A terminal can keep an older codex binary on PATH after an install, upgrade, or shell change. Checking the version from the same shell that will start Codex shows which Codex CLI release will answer the next command before troubleshooting behavior or comparing machines.
The codex --version command prints a single codex-cli x.y.z line and exits without requiring a login. The shorter codex -V flag is the same version option, and codex --help lists -V, --version in local help output.
Use the returned value as a shell-specific fact rather than a machine-wide guarantee. A different terminal tab, automation account, or package-manager prefix can resolve another codex binary, so rerun the check wherever the later Codex command will run.
Related: How to install Codex CLI with Homebrew
Related: How to upgrade Codex CLI with Homebrew
Related: How to check Codex login status
$ codex --version codex-cli 0.139.0
The numeric value changes as new Codex CLI releases ship. Use the string printed by your shell when comparing hosts, reporting a problem, or confirming an upgrade.

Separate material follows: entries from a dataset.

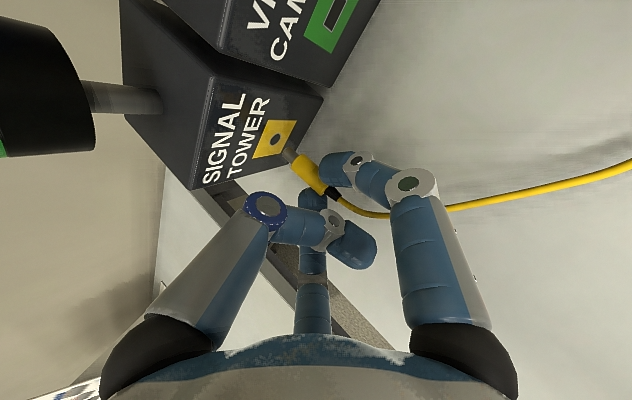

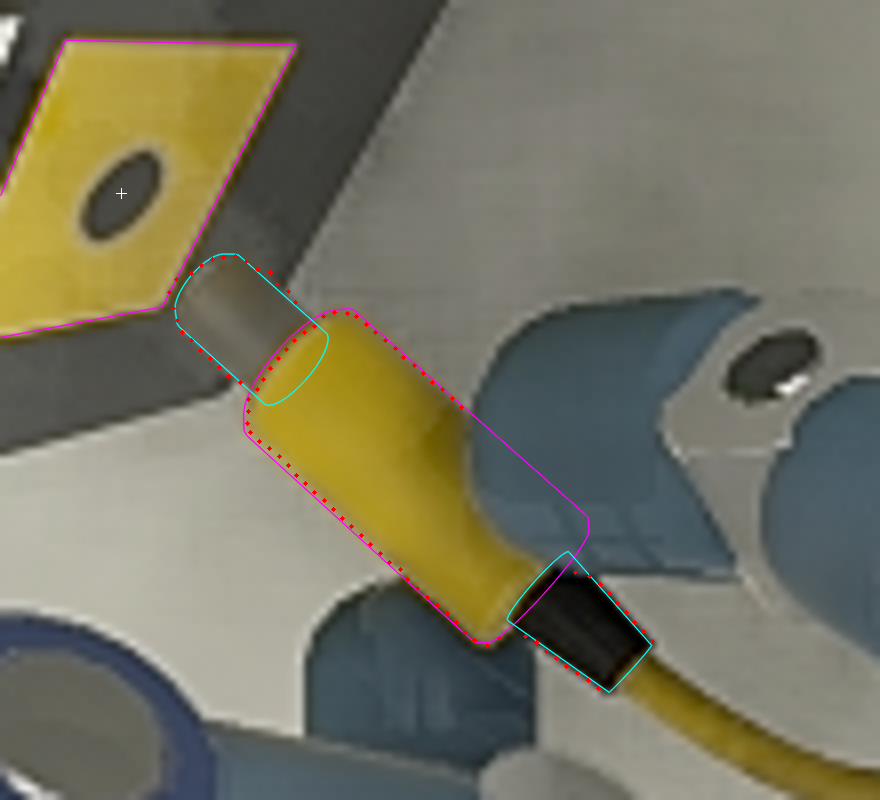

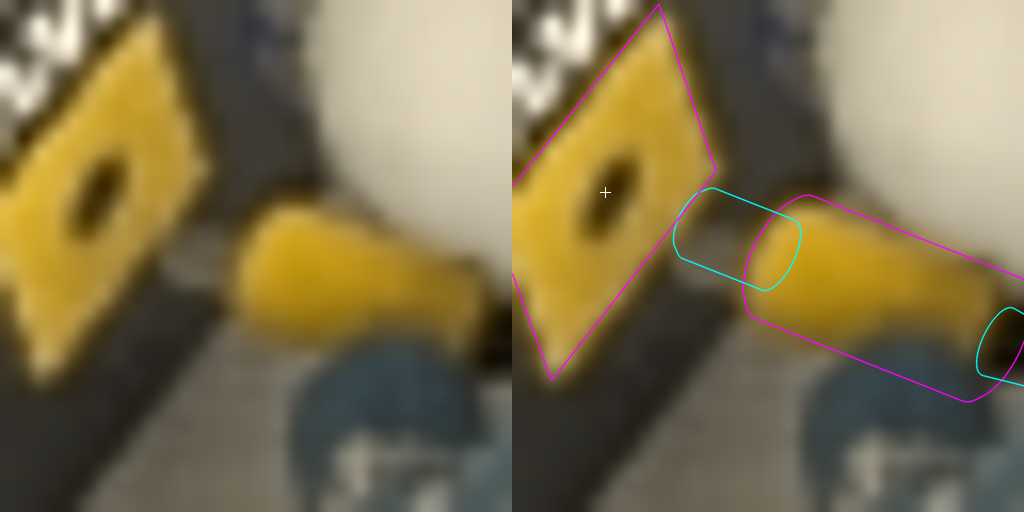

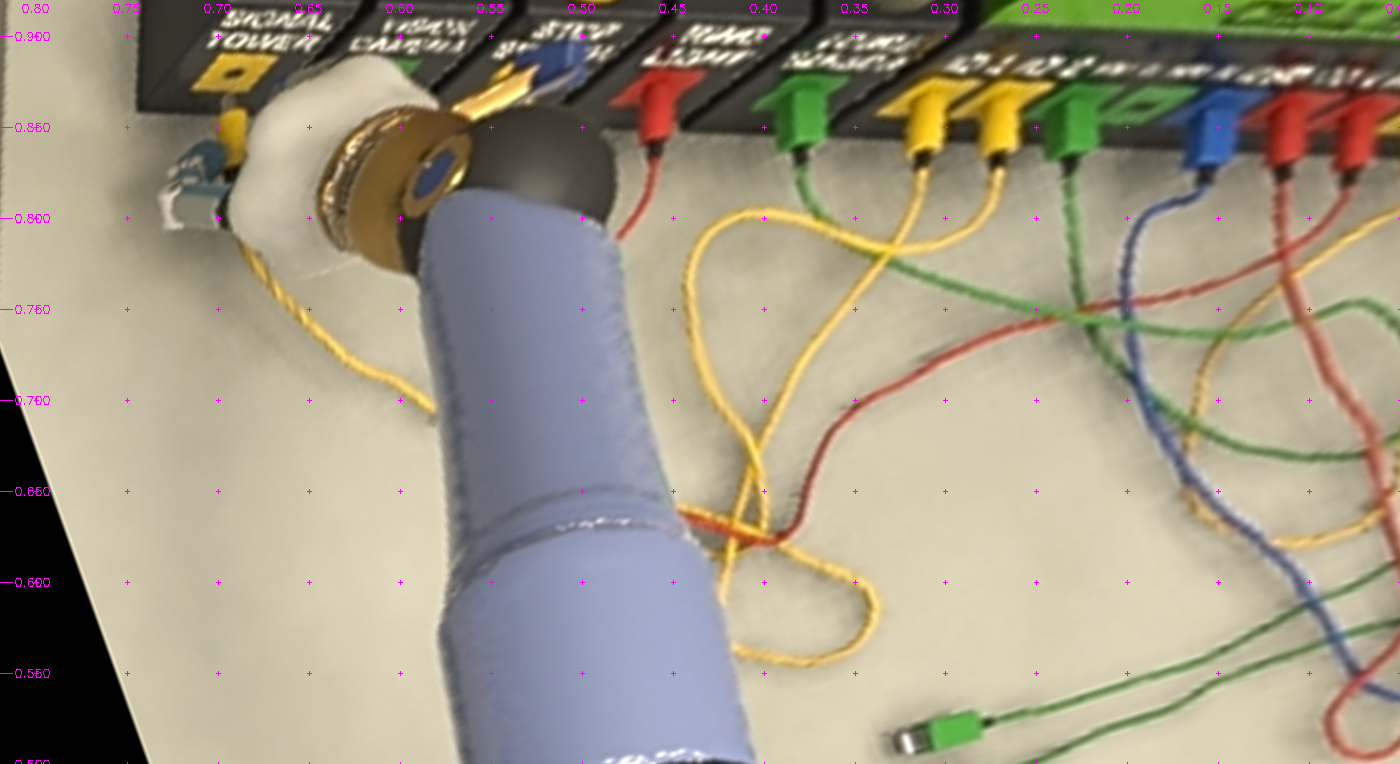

$ codex -V codex-cli 0.139.0
codex -V and codex --version print the release string for the active binary.
$ codex --help
Codex CLI
##### snipped #####
-V, --version
Print version
$ codex --version zsh: command not found: codex
The shell did not find codex, so it cannot report a version. Install Codex CLI or open a shell that loads the package-manager prefix before retrying.
Related: How to install Codex CLI with Homebrew
$ codex --version codex-cli 0.139.0
If the value is still not the release expected after a Homebrew upgrade, reopen the shell and confirm the Homebrew prefix is earlier on PATH.